Après un silence, il ajouta :

— Je ne pense pas comme ce sage antique qui nous conseille de cacher notre vie. Je voudrais, au contraire, arracher tous ces masques qui nous pèsent ; je voudrais que la sincérité devînt la vertu première, la loi suprême de l’homme véritablement civilisé. C’est l’hypocrisie qui empoisonne nos existences, c’est la contrainte où nous sommes d’adopter une grimace, de farder nos douleurs et nos joies.

Pour moi, je ne vous ai rien caché, je me suis révélé à vous dans toute la vérité de ma nature, et mon histoire, quand vous la connaîtrez tout entière, vous apparaîtra consolante, car elle enseigne qu’il ne faut jamais désespérer du cœur de la femme ni de l’amour. Si, moi, je fus aimé, qui donc peut se dire qu’il ne le sera pas, un jour ?

Il me demanda de revenir un soir prochain, et nous nous séparâmes.

Ses dernières paroles m’avaient frappé : il avait été aimé, c’était vrai. Sans qu’il m’en eût fait encore la confidence, je savais qu’il avait été l’amant de madame Derive. Là était l’énigme. Il me tardait d’en connaître le mot.

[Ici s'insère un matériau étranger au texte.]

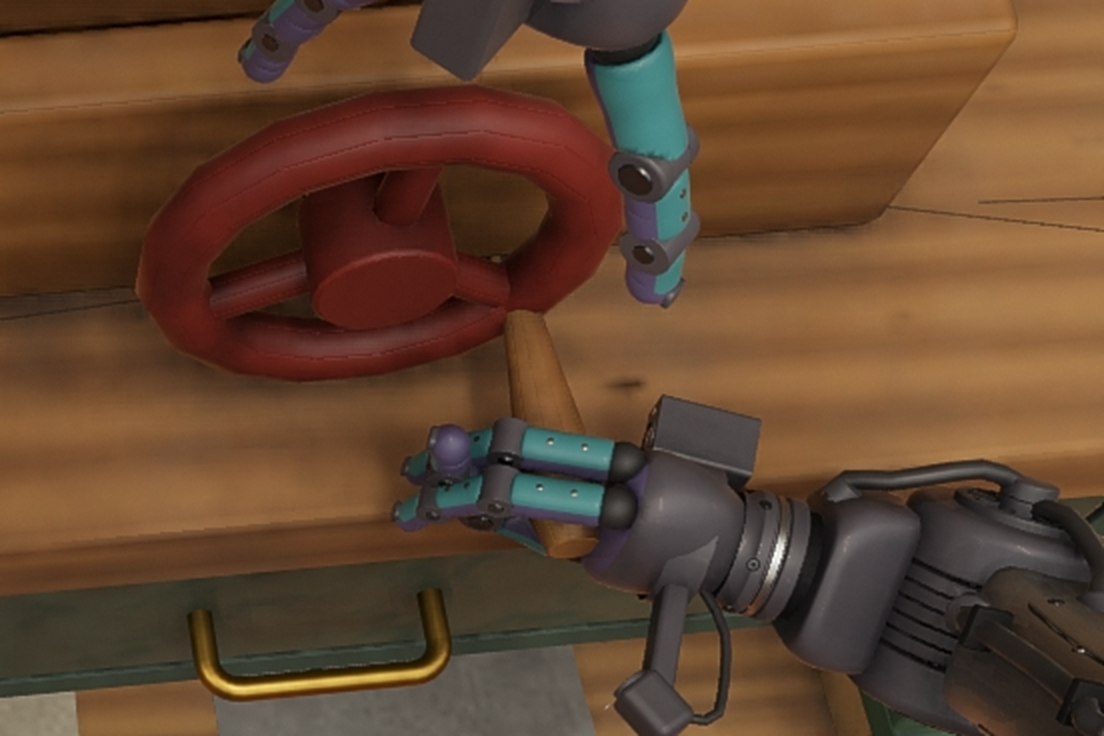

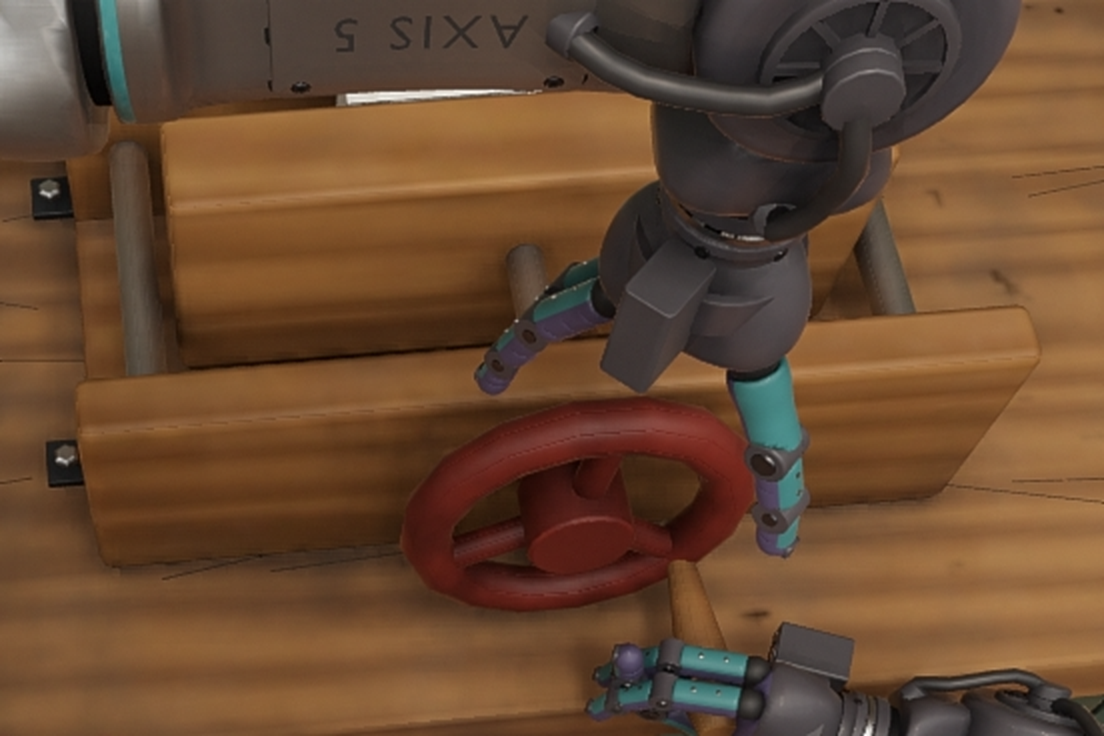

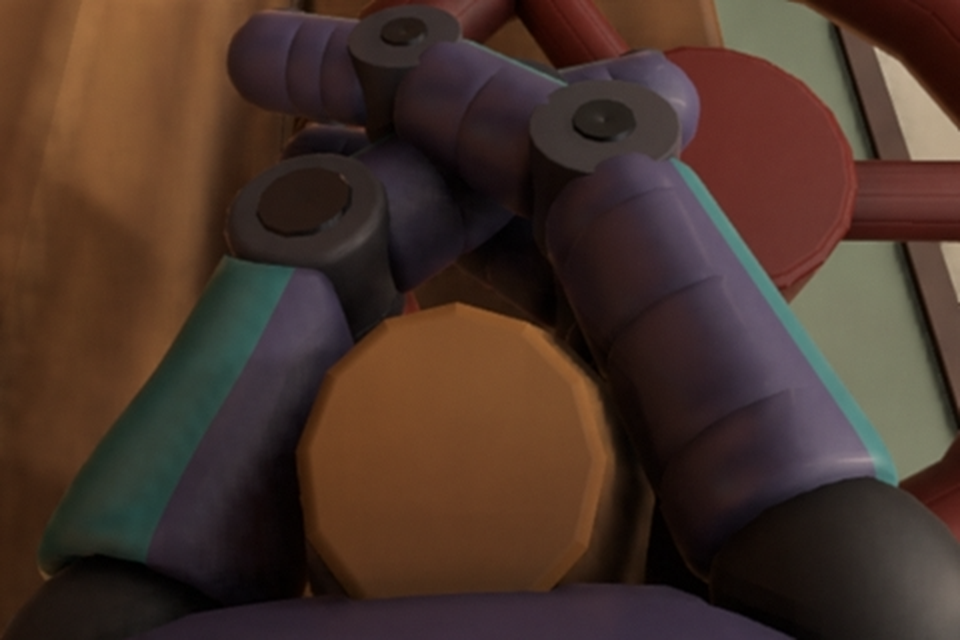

Deux fois, dans la semaine suivante, je l’aperçus qui sortait du cimetière Montmartre, et la curiosité me prit de visiter la tombe de madame Derive. Elle était couverte de roses rouges fraîchement épanouies.

Il y avait maintenant trois mois que nous étions amis, et sa laideur ne me choquait plus. Horrible, épouvantante à première vue, elle disparaissait à la longue, ou plutôt elle cessait d’être une laideur, une fois devenue familière ; il en ressortait un caractère étrange, n’ayant rien de commun avec l’expression d’un visage humain, une sorte de grandeur sinistre, comme celle qui se dégage du théâtre d’un cataclysme. Cette laideur n’avait rien de bas, de grotesque ni de répugnant, comme la plupart des difformités humaines ; elle était tout un drame. Elle effrayait d’abord, elle attirait ensuite, elle soulevait de l’émotion et de la sympathie.

Il avait été beau, étant enfant… Des choses qui furent belles, il reste toujours un reflet. Même mutilées, leur splendeur ne s’efface jamais complètement. Ce visage dévasté gardait encore le rayonnement de sa beauté première ; elle demeurait dans la qualité du regard ; et la voix était si douce, la main si fine, et il dressait avec tant de grâce le frêle décor de ses rêves déçus, qu’il s’exhalait à la fin, de cette laideur, je ne sais quel charme troublant, quelle poésie de ruines où s’éveille toute la mélancolie des choses disparues. Qu’une femme eût aimé cet homme d’un amour sincère et profond, cela maintenant cessait de me surprendre, cela ne me semblait plus invraisemblable, mais supposait seulement une âme d’élite, une femme extraordinaire, clairvoyante jusqu’à découvrir le trésor caché sous la gangue. Et peut-être y avait-il eu autre chose et plus que de la pitié dans cet amour ; peut-être l’avait-elle aimé à force de pénétration et d’admiration…

Le jeudi suivant, j’allai le revoir, et, sur mes instances, il reprit son histoire.